ONG internationales, opinion publique, députés: les livraisons d'armes françaises à Riyad, soupçonné de crimes de guerre au Yémen, sont fustigées de tous côtés. Et la visite du prince héritier saoudien Mohammed ben Salmane en France prévue la semaine prochaine ne fait que mettre de l'huile sur le feu.
Le conflit yéménite oppose des forces progouvernementales, appuyées notamment par les Saoudiens et les Émiratis, aux rebelles Houthis, soutenus par l'Iran et qui contrôlent la capitale Sanaa.
Cette guerre a fait près de 10.000 morts depuis 2015, dont de nombreux civils, et provoqué ce que l'ONU qualifie de «pire crise humanitaire du monde».

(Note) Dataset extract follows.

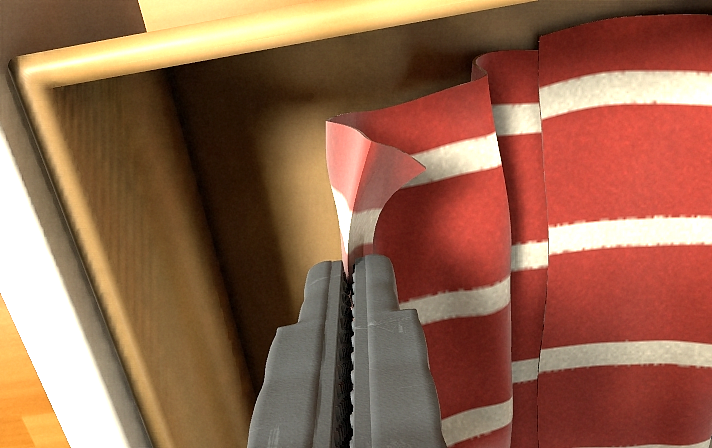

«Riyad est à la tête d'une coalition qui a tué et blessé des milliers de civils» et «nombre de ces attaques seraient des crimes de guerre», dénonce Bénédicte Jeannerod, directrice France de Human Rights Watch (HRW). «En continuant de vendre des armes à l'Arabie saoudite, la France risque de se rendre complice de graves violations du droit international et envoie un message d'impunité au dirigeant saoudien».
Le député Sébastien Nadot, membre de la majorité présidentielle (LREM), réclame lui la création d'une commission d'enquête parlementaire sur les ventes d'armes françaises aux acteurs du conflit au Yémen.

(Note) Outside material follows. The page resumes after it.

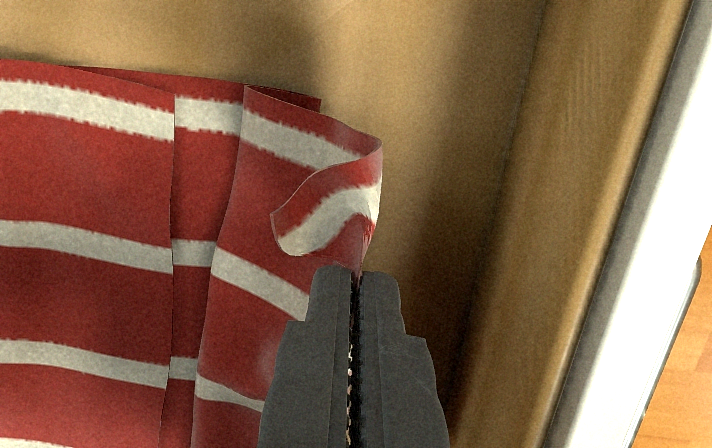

«Il s'agit de savoir si la France a tenu ses engagements internationaux en la matière», explique à l'AFP le député, qui déplore un contrôle parlementaire «inexistant» sur les ventes d'armes. «Aujourd'hui ce contrôle est purement administratif. Le parlement a quelques informations mais aucun élément détaillé», regrette-t-il.
Ces cris d'alerte trouvent un écho dans l'opinion publique française.
Certains pays européens, dont l'Allemagne, la Norvège ou la Belgique ont récemment pris la décision de restreindre leurs relations militaires avec la coalition arabe, mais la France, le Royaume-Uni et les États-Unis se sont abstenus de leur emboîter le pas.
En 2016, Paris aurait vendu pour 2 milliards de dollars d'armes à Riyad et Abou Dabi. Selon les estimations de l'Institut SIPRI, dans la période comprise entre 2013 et 2017, la France a été le deuxième fournisseur d'armes aux EAU et le troisième à l'Arabie saoudite.
Une coalition militaire arabe sous commandement saoudien intervient depuis mars 2015 au Yémen en soutien au gouvernement du Président Abd Rabbo Mansour Hadi contre les Houthis, alliés à des unités de l'armée restées fidèles à l'ex-Président Ali Abdallah Saleh. Les rebelles contrôlent la capitale Sanaa depuis 2014 et restent maîtres de vastes régions du pays.